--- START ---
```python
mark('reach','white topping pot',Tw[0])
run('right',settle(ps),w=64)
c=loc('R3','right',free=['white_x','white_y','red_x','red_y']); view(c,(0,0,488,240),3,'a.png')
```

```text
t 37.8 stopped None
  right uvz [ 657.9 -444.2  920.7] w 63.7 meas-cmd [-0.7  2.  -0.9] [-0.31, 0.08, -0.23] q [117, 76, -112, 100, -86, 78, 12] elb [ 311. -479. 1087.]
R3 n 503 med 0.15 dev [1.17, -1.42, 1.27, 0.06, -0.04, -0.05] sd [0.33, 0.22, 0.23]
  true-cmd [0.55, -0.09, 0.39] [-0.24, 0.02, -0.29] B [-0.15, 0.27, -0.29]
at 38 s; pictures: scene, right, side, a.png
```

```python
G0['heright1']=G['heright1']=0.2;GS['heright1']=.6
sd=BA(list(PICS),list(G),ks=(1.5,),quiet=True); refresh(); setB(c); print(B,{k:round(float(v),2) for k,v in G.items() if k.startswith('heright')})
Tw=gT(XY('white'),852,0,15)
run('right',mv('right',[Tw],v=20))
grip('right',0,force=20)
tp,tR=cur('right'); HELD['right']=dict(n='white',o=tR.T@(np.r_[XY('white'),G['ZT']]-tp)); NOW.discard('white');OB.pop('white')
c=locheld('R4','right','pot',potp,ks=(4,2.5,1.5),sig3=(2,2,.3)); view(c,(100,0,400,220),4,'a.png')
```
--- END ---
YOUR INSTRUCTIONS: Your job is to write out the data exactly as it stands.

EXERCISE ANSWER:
```python
mark('reach','white topping pot',Tw[0])
run('right',settle(ps),w=64)
c=loc('R3','right',free=['white_x','white_y','red_x','red_y']); view(c,(0,0,488,240),3,'a.png')
```

```text
t 37.8 stopped None
  right uvz [ 657.9 -444.2  920.7] w 63.7 meas-cmd [-0.7  2.  -0.9] [-0.31, 0.08, -0.23] q [117, 76, -112, 100, -86, 78, 12] elb [ 311. -479. 1087.]
R3 n 503 med 0.15 dev [1.17, -1.42, 1.27, 0.06, -0.04, -0.05] sd [0.33, 0.22, 0.23]
  true-cmd [0.55, -0.09, 0.39] [-0.24, 0.02, -0.29] B [-0.15, 0.27, -0.29]
at 38 s; pictures: scene, right, side, a.png
```

```python
G0['heright1']=G['heright1']=0.2;GS['heright1']=.6
sd=BA(list(PICS),list(G),ks=(1.5,),quiet=True); refresh(); setB(c); print(B,{k:round(float(v),2) for k,v in G.items() if k.startswith('heright')})
Tw=gT(XY('white'),852,0,15)
run('right',mv('right',[Tw],v=20))
grip('right',0,force=20)
tp,tR=cur('right'); HELD['right']=dict(n='white',o=tR.T@(np.r_[XY('white'),G['ZT']]-tp)); NOW.discard('white');OB.pop('white')
c=locheld('R4','right','pot',potp,ks=(4,2.5,1.5),sig3=(2,2,.3)); view(c,(100,0,400,220),4,'a.png')
```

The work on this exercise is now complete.